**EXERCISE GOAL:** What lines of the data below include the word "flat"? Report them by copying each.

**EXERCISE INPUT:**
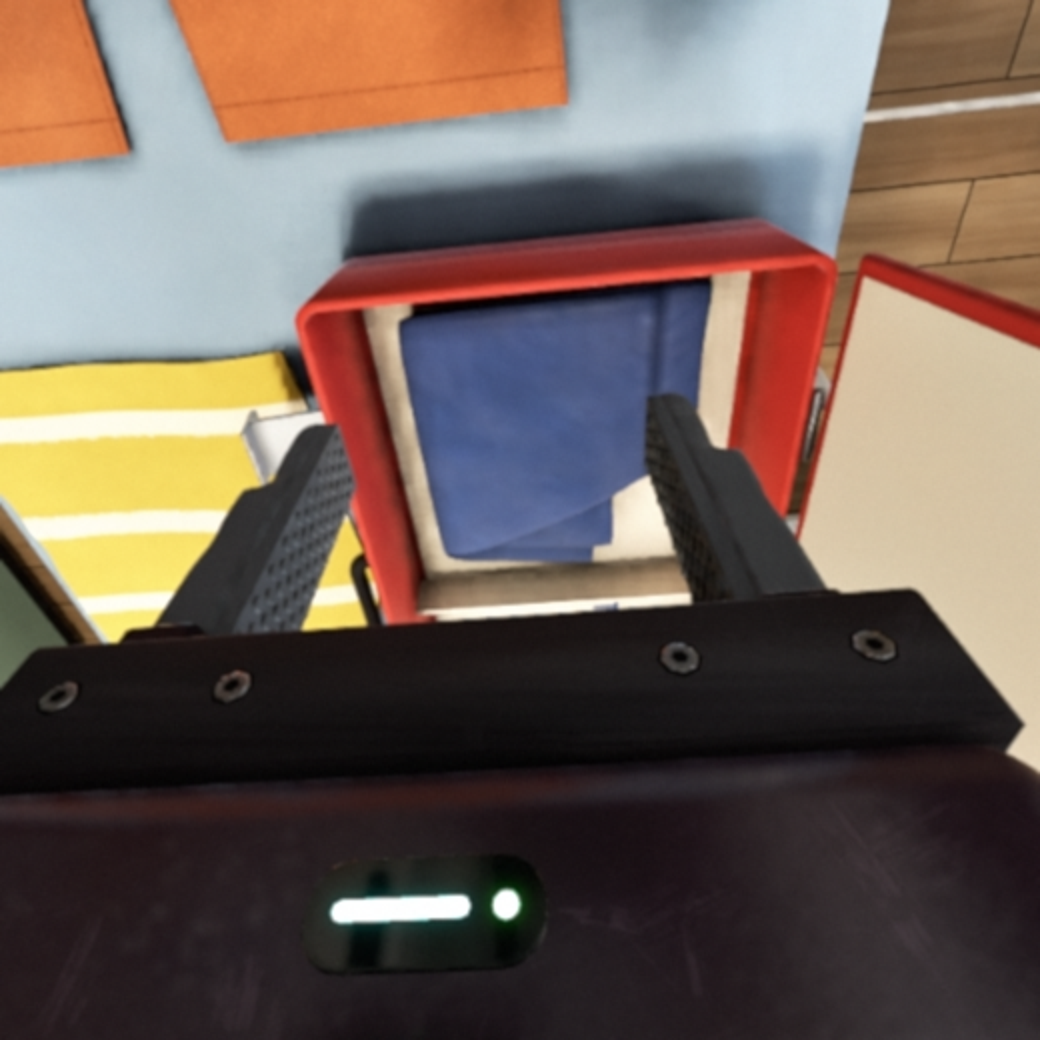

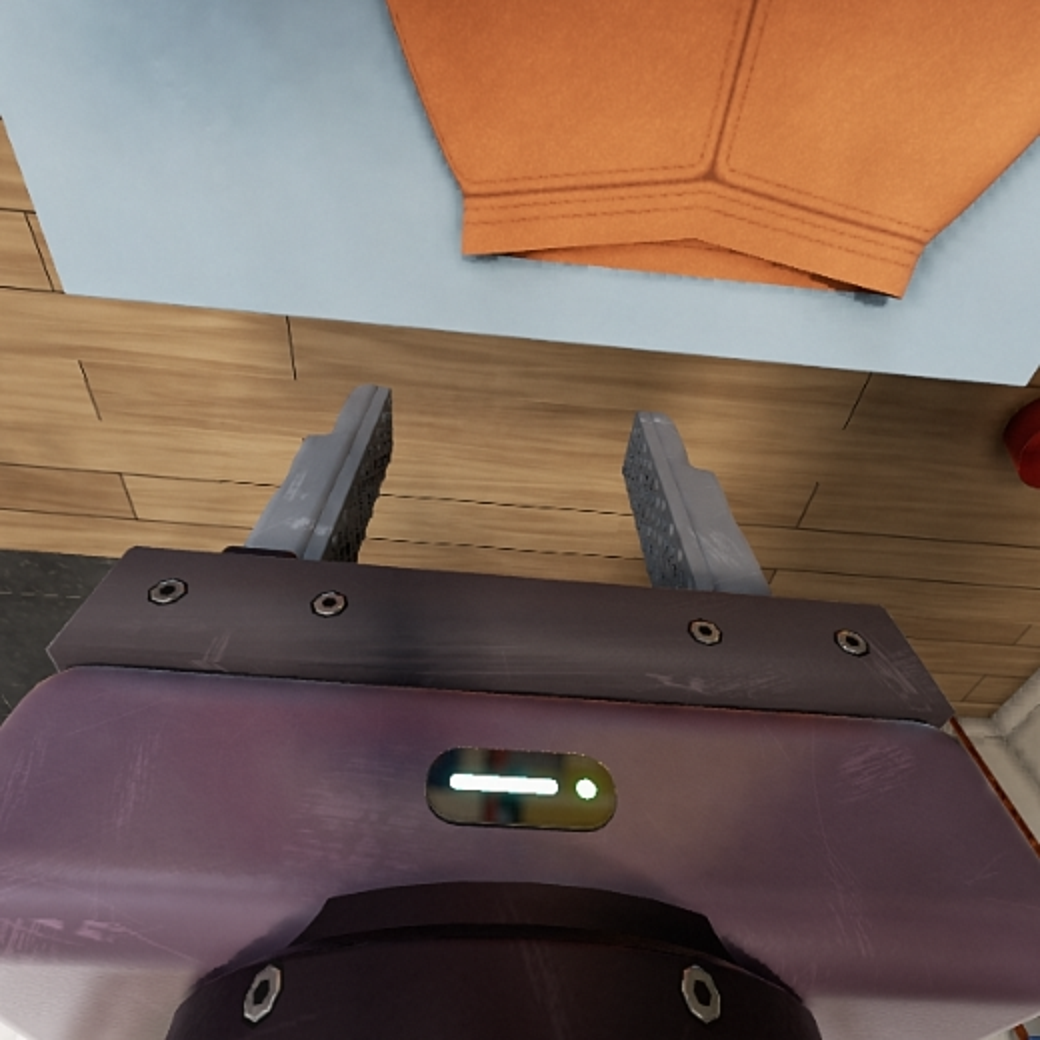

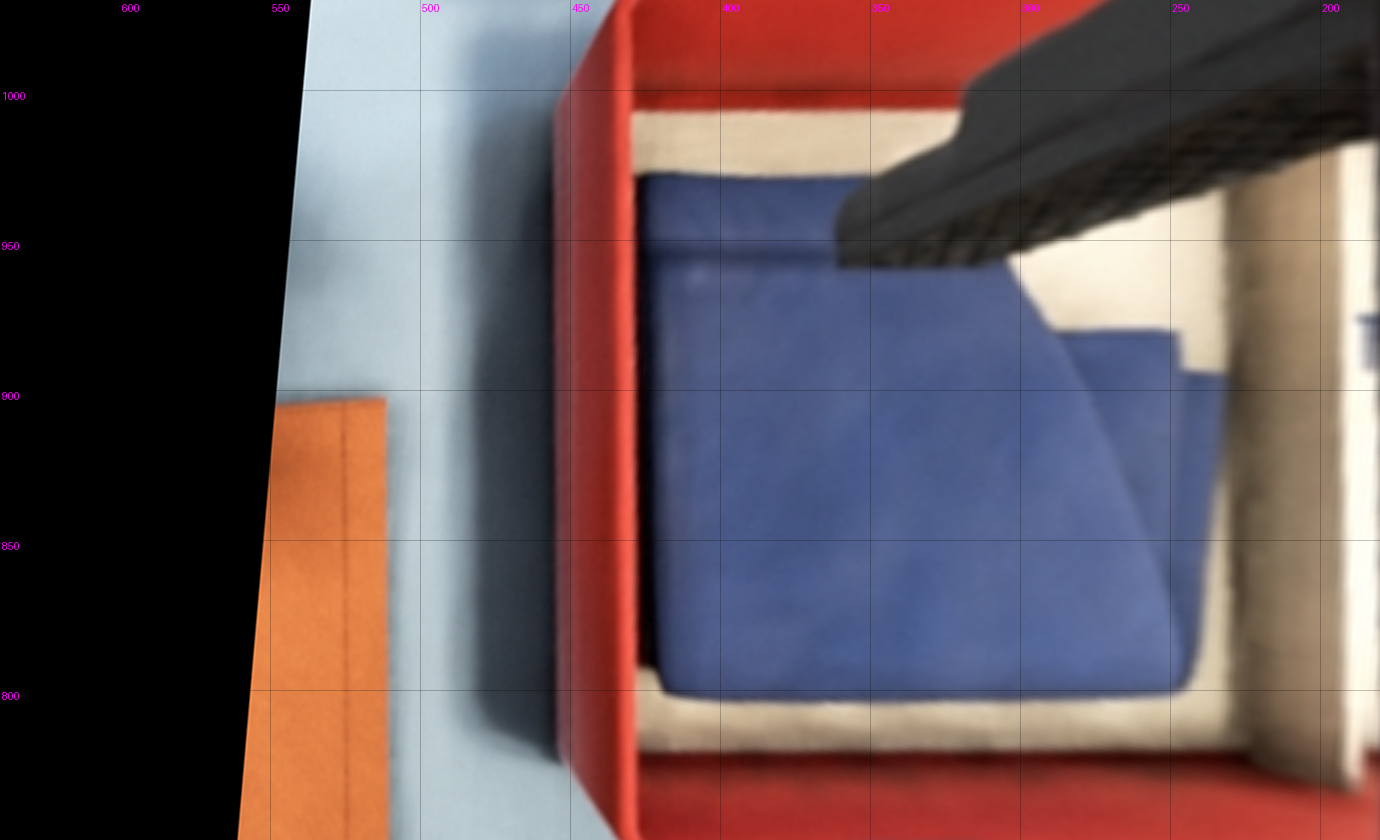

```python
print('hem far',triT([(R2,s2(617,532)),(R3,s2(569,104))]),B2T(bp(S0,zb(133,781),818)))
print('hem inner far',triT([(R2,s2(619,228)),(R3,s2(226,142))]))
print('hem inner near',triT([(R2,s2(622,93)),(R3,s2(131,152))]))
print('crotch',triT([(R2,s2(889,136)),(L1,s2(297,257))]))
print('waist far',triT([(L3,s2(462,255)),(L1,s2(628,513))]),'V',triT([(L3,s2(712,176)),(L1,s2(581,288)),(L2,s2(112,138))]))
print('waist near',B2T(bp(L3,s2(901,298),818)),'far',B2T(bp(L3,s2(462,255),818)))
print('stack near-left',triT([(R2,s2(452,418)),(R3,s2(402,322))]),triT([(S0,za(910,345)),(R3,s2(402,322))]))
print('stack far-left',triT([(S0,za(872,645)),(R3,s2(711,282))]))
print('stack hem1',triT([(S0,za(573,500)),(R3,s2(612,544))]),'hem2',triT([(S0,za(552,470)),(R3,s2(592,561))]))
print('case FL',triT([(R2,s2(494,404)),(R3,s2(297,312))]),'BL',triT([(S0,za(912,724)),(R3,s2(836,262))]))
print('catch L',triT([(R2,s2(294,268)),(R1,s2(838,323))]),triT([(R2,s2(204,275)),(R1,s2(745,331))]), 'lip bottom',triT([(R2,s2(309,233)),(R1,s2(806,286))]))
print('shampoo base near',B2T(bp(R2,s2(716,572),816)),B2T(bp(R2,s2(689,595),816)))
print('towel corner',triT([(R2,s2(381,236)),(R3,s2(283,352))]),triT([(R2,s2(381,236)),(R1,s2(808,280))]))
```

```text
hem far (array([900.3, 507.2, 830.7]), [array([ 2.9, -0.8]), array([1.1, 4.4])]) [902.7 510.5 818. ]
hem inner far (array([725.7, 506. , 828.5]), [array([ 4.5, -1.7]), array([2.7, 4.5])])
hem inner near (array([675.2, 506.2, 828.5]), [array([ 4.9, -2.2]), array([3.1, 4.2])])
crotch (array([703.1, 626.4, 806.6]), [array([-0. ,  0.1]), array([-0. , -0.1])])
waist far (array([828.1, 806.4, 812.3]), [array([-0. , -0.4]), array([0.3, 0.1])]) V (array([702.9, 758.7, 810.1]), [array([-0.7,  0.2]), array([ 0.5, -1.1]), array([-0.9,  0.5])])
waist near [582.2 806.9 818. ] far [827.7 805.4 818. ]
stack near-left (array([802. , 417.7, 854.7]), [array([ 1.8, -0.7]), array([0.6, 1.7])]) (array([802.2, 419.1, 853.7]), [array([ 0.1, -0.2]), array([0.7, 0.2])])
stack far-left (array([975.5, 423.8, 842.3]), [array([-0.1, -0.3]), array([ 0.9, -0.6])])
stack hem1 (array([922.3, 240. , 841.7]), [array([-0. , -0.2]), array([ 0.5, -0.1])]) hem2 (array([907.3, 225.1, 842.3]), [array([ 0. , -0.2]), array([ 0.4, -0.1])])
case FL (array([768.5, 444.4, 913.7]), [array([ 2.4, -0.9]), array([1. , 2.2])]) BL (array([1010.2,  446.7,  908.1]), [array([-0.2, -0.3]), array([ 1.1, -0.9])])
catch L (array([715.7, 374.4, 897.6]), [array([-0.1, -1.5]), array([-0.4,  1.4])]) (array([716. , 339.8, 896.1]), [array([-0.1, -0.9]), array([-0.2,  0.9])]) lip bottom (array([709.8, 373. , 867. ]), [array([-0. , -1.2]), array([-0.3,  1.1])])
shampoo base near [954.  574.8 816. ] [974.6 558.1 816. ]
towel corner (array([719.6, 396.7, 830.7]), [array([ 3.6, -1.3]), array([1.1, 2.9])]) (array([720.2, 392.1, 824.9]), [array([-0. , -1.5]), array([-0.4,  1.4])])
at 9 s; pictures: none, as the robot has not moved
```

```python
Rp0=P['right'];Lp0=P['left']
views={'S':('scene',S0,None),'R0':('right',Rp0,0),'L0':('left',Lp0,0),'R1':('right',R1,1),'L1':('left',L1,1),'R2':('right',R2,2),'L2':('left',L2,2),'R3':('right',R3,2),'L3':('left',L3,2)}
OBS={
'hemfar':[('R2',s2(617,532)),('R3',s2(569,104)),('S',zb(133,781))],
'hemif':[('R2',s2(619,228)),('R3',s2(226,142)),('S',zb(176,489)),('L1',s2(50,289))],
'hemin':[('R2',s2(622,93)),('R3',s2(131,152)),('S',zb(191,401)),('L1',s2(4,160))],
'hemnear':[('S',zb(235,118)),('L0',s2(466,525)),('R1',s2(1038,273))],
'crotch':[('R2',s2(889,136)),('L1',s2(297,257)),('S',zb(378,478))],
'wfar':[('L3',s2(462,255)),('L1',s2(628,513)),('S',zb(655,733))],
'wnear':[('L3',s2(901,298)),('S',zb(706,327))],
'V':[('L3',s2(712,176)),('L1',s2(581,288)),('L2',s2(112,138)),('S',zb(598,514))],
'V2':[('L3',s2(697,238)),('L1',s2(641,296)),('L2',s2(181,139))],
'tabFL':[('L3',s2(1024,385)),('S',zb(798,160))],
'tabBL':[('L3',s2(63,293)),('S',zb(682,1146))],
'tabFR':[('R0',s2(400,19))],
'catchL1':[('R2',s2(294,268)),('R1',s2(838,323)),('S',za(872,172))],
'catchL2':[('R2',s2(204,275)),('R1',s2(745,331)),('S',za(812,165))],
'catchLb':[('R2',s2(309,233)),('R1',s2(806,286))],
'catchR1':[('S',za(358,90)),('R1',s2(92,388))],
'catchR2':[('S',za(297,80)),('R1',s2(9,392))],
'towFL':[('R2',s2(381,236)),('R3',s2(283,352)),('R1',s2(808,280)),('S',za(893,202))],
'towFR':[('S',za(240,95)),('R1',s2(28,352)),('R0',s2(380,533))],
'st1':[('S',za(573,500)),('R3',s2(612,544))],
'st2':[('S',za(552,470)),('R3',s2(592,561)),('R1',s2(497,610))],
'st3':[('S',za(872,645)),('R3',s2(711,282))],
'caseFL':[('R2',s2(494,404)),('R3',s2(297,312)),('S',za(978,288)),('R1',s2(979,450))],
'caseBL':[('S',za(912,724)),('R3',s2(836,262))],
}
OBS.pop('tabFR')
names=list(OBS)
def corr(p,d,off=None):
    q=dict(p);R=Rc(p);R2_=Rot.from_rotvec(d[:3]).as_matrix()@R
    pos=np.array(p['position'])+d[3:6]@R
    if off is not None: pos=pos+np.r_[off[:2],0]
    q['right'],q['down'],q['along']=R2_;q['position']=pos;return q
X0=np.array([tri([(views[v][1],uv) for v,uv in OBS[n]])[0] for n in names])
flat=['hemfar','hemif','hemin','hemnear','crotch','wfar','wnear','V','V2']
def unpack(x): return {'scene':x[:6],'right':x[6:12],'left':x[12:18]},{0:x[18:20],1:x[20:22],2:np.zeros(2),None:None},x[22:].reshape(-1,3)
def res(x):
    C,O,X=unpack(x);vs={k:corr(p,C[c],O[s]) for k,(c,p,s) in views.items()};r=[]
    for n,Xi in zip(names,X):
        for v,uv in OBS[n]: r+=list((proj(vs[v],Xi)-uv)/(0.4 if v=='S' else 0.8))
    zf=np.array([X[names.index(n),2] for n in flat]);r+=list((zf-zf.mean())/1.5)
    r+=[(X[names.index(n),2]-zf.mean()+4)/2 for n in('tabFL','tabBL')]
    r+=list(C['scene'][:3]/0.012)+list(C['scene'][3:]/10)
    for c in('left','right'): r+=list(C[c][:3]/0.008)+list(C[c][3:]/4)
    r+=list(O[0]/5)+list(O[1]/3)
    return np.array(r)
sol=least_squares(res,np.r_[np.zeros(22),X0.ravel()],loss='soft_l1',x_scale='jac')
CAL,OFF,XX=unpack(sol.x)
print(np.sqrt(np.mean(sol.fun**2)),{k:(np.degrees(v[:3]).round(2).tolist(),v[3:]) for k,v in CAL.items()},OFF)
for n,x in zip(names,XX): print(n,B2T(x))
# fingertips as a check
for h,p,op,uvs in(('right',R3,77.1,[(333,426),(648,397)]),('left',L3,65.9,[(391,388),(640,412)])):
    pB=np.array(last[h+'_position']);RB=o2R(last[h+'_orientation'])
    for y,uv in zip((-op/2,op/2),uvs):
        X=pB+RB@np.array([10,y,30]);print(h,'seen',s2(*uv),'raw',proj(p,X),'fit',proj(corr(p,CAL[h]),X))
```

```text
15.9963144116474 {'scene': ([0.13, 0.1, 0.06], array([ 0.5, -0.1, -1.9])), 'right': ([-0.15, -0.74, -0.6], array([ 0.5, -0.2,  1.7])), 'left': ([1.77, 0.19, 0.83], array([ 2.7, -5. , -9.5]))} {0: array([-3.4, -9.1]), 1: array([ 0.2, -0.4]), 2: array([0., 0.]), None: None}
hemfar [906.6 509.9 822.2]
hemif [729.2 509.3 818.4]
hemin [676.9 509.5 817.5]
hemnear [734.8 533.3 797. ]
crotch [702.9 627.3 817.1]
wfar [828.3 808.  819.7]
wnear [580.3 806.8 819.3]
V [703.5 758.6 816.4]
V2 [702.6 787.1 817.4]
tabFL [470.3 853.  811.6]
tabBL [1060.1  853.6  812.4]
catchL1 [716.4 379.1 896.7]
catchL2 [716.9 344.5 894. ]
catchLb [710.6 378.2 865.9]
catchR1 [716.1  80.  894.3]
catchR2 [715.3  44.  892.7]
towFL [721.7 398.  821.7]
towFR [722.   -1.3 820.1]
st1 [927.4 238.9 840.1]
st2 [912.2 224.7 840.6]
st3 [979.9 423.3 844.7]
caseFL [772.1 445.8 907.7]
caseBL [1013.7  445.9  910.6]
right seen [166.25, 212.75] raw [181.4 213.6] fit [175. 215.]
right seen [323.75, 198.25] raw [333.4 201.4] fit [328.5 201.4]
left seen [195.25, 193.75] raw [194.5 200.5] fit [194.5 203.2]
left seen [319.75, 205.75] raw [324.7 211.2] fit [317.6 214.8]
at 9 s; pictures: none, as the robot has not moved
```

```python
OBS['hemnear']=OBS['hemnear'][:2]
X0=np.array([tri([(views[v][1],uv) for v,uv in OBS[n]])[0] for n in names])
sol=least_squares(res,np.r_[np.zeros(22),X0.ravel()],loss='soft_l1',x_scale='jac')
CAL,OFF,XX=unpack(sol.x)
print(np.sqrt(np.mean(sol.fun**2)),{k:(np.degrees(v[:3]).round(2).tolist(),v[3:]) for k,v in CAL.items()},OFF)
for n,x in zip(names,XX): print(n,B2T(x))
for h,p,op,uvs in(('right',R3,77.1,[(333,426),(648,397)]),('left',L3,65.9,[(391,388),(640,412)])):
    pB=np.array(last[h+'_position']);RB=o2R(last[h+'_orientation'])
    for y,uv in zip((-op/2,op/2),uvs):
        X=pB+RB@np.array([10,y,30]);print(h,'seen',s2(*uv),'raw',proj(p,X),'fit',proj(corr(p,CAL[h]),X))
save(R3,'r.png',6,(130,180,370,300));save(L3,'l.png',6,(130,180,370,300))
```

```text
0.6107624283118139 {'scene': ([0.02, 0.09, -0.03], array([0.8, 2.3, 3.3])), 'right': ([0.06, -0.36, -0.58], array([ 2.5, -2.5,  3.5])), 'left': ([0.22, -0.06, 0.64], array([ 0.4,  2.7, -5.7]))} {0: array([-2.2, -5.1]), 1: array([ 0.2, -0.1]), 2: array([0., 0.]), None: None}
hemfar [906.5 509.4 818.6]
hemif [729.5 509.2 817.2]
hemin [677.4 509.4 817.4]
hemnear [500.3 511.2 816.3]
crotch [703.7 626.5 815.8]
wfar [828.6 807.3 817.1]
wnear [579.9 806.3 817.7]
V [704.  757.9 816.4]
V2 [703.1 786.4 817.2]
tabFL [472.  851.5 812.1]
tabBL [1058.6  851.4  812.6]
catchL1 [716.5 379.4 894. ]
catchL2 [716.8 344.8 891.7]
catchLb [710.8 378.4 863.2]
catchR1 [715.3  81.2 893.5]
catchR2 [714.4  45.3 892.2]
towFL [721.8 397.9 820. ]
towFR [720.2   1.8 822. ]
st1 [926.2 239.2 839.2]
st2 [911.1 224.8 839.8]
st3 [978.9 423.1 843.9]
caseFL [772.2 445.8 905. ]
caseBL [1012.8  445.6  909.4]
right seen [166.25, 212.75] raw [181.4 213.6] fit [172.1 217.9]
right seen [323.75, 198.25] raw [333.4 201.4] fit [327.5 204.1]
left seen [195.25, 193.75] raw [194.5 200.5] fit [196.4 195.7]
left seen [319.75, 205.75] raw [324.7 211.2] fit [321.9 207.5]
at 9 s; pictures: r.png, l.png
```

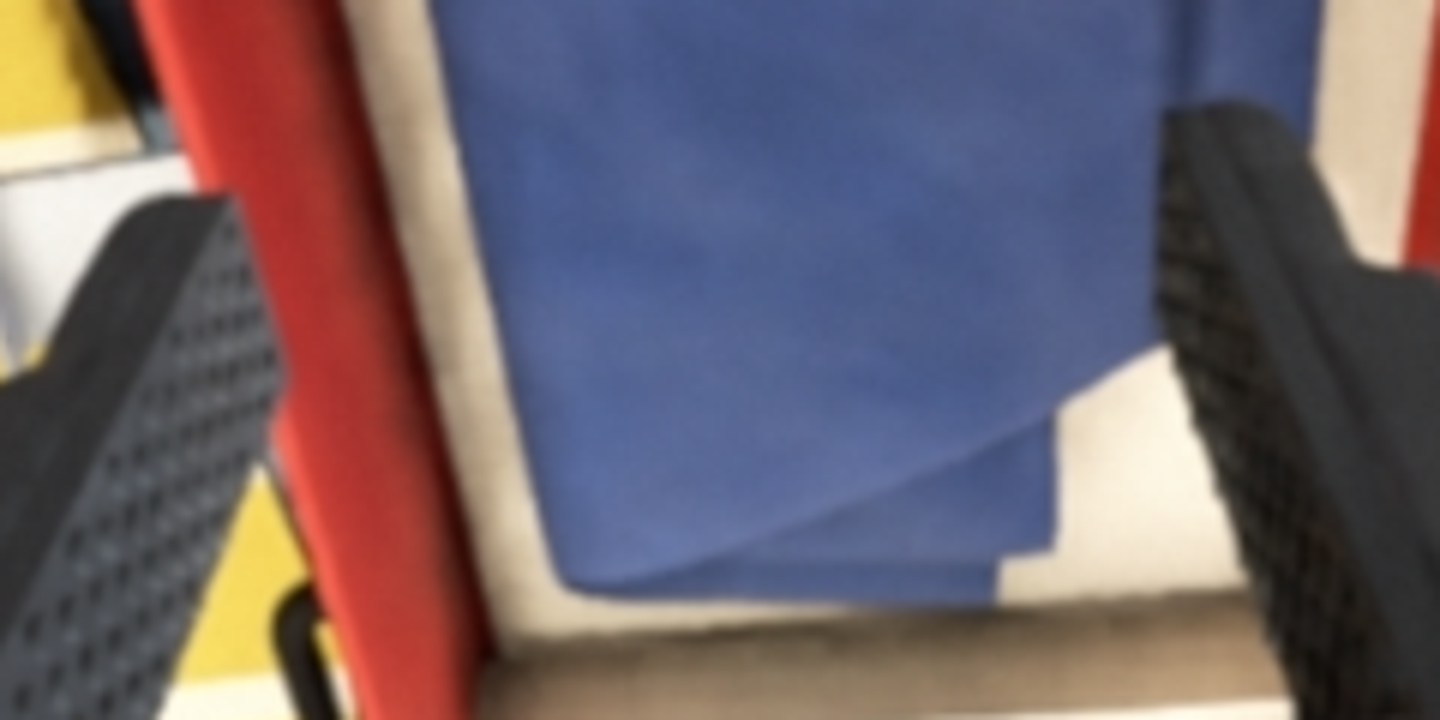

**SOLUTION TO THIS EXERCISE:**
flat=['hemfar','hemif','hemin','hemnear','crotch','wfar','wnear','V','V2']
    zf=np.array([X[names.index(n),2] for n in flat]);r+=list((zf-zf.mean())/1.5)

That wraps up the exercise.